I wrote recently about a period in my life that ended up being the precursor to a big, life-altering change. I did not know it at the time – I was going in one direction that seemed to be what I wanted but turned out to be more like where the current was carrying me. A friend who was in my life during that period and came back into my life in recent years made a comment on the blog post, stating that she remembers that time and how transitional it was for both of us. While she is quite right, I actually found that I got completely lost in thought earlier this evening, walking in the premature darkness (that’s Scandinavian winter life for you), analyzing this very same idea that all of life is transitional.
Some periods are more transitional than others. Some people fight the tide of change while others ride it. Some make excuses or proudly announce, “It was such a transitional period”, as if this reasoning can provide cover for any number of bad decisions or indiscretions. Now, the older I get, the more I see, the more I realize all of life is a transitional period. In the slow creep of day-to-day life, maybe it does not seem like we are in the middle of some “transition” – but if you have anything dynamic happening at all, it’s going to be somewhat transitional. Especially if you welcome and invite constant change, as I do. (Perhaps it is the unwelcome and unintentional change that is harder to face.)
What prompted these thoughts about life as a transitional period was rumination about what to write in my annual year-end letter. (Technically, I view my Halloween letter, which accompanies my Halloween mix soundtrack CD, as my “year-end” letter. This year, given the collection of more music I have amassed and the technical difficulties of the CDs I did make and send out for Halloween, I am sending out a “revision” – I also could not resist the maddeningly, irresistibly cute series of Swedish Christmas postage stamps this year… needed an excuse to buy a whole bunch and use them – can I blame it on the fact that it is a “transitional period”?) I contemplated the fact that this year has been a series of disappointing events, mostly clouded by a hazy, grey aura, a good deal of (often self-imposed) loneliness (not because of a lack of people but more because of a lack of understanding and deep connections with others – and we thought that deep-seated sense of being misunderstood was a wholly adolescent affliction!) and a strange, ineffable sense of longing (for what I don’t really know). I considered writing something about how this has been a particularly difficult year full of change and transitions that were not what I expected or hoped for. Then it occurred to me that perhaps I write and repeat something in a very similar vein in my year-end letter every year. Is each year becoming qualitatively worse? Is each year a constant pit of disappointment? No. It changes. But there is consistency in the fact that it is all in a state of (often slow-motion) flux and transition.

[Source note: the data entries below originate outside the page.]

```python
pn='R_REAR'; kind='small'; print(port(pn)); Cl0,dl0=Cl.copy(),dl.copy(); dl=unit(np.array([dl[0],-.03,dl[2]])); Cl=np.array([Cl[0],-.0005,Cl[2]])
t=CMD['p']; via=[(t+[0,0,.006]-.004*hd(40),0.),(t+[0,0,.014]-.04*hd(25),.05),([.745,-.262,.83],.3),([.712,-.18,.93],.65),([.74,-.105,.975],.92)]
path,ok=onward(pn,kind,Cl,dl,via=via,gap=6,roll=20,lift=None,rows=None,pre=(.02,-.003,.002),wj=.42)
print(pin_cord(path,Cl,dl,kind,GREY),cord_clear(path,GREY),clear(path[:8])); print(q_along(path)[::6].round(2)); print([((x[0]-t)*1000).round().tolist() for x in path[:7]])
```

Perhaps the period my friend referred to was more tumultuous than life feels now – certainly for her, if not for me, but life is always tumultuous. I try to remind myself of this when I ride the tram each morning and evening. I look around at the other listless-seeming riders, people whose lives are mysteries to me, trying to imagine their stories, wondering if they have always lived in this city. Have they had the adventures they dreamt of? Or is this what they wanted… or did they ever stop to think they could or should have done something else? I could never have been content just staying in one place and living without major upheavals and transitions (good and bad) – but for some people, a life with that kind of uncertainty is no life at all. I wonder also when the tram riders look at me, do they imagine a whole life story that obviously will not have one shred of fact in it?